In the Israeli economy, dirty, difficult, and dangerous jobs often are left to some 170,000 foreign workers, among them 55,000 Palestinian workers from the West Bank. Numerous NGO reports and media exposes have documented the abuses faced by these workers. Yet the most vulnerable and exploited segment of Israel’s labor force now faces yet another barrier to justice: in August, Justice Minister Ayelet Shaked issued a new regulation requiring most foreign workers to deposit a financial guarantee as a condition to proceed with lawsuits against their employers in the country’s labor courts. As a result, whatever rights these workers should enjoy by law will likely be too expensive to actually enforce.

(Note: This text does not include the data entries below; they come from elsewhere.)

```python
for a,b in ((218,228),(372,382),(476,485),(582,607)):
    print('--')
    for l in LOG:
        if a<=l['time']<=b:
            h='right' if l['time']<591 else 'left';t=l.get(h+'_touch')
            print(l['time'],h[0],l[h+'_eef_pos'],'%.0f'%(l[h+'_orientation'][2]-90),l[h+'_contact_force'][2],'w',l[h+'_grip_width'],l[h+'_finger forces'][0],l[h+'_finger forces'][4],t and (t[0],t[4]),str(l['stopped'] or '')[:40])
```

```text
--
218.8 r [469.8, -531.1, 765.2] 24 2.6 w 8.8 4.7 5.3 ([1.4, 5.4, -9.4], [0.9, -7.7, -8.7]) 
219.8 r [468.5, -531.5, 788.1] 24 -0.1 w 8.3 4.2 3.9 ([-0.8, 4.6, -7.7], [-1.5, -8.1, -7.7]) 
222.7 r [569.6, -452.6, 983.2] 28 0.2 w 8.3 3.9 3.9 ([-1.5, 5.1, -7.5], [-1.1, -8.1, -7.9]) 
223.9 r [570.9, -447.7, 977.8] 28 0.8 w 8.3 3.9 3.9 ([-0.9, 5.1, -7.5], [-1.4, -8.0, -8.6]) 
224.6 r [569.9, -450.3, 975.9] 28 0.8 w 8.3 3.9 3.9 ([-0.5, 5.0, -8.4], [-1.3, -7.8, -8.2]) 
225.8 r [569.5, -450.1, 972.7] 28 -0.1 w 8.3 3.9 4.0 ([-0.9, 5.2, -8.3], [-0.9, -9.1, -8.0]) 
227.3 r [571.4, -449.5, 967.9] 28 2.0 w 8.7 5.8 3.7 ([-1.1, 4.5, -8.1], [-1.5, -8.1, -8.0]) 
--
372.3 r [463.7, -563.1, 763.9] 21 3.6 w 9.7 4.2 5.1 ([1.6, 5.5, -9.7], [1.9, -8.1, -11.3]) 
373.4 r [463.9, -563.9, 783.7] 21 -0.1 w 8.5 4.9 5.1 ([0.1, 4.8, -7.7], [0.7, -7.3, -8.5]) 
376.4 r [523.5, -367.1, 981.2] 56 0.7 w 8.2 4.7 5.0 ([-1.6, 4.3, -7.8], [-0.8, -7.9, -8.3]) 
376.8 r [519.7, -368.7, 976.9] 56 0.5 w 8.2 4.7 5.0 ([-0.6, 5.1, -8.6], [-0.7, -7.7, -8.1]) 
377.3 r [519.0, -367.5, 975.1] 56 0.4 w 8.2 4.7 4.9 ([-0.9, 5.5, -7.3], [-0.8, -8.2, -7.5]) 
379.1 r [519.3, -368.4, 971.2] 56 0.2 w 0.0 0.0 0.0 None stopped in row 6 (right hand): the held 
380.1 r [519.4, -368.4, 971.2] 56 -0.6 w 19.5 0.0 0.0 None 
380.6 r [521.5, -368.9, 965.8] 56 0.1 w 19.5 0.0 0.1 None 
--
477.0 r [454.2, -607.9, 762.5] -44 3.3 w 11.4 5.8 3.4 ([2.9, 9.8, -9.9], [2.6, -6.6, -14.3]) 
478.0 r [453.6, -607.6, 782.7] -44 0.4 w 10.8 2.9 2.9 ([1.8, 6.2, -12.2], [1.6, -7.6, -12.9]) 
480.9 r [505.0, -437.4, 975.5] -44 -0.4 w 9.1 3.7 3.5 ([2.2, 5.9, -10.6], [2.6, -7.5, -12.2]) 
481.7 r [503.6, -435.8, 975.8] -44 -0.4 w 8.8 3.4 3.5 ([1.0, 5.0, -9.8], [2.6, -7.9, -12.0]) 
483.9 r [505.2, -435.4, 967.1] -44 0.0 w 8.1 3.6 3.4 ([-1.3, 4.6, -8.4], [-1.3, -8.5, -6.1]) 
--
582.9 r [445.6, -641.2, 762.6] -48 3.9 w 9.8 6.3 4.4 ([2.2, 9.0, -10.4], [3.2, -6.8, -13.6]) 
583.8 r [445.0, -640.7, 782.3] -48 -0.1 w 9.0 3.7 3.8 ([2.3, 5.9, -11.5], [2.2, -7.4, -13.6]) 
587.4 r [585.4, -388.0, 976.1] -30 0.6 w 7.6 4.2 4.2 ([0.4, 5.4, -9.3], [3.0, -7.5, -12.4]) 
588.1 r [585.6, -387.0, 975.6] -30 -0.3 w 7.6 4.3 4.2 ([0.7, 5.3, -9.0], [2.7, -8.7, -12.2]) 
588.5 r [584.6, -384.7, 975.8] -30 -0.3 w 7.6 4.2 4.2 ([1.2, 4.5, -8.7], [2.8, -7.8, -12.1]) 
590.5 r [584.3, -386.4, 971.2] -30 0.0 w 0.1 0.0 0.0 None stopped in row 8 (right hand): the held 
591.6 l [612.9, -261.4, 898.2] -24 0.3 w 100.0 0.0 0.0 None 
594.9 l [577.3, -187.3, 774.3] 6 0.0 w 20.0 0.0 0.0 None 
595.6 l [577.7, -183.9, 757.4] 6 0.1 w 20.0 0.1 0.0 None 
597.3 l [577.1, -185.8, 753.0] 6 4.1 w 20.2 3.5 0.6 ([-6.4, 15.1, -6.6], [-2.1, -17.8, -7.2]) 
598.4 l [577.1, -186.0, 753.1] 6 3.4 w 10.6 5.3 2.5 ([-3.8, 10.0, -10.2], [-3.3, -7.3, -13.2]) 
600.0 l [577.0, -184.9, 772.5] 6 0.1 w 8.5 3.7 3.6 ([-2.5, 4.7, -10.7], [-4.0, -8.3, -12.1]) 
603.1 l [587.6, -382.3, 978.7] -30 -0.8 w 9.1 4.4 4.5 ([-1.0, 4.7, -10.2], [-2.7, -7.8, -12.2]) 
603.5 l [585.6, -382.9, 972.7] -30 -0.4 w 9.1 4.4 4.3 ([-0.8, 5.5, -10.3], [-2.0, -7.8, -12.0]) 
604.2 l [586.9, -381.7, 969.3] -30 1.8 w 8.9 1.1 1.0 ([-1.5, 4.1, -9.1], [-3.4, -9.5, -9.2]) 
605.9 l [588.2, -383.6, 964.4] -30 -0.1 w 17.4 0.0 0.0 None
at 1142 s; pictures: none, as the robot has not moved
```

Shaked and her Jewish Home party have made plain the political agenda behind the rule: to thwart an imagined “lawsuit intifada” of legal claims by Palestinians working in the Jordan Valley settlements against their Israeli employers. Adalah, the Workers’ Hotline, and the Association for Civil Rights in Israel jointly filed a petition to Israel’s Supreme Court challenging this regulation, which blatantly discriminates on the basis of national origin. Under this regulation, Israeli and foreign workers would be subjected to different standards for pursuing their rights, even when performing the same tasks for the same employers side-by-side.

Moreover, Shaked adopted the regulation in a breathtakingly arbitrary fashion, without any public consultation or debate. It comes as little surprise then that the regulation also violates the separation of powers. Israeli law permits the government to set some procedural rules for the country’s labor courts but the Jordan Valley regulation so dramatically tilts the scales of justice in favor of employers that it changes the substantive rights involved. Moreover, the regulation disregards numerous court precedents stressing that the requirement of a financial guarantee should only be used in exceptional circumstances when judges determine that plaintiffs would refuse to pay legal fees if they lose or are engaging in frivolous lawsuits. This regulation usurps the legislature’s role and unreasonably eliminates judicial discretion only in order to obstruct access to court for foreign workers, especially Palestinians.

The new labor regulation is part of a disturbing trend in recent years to increasingly suspend the rule of law with regard to Palestinians in the West Bank, leading to increased segregation in access the courts for the enforcement of their rights.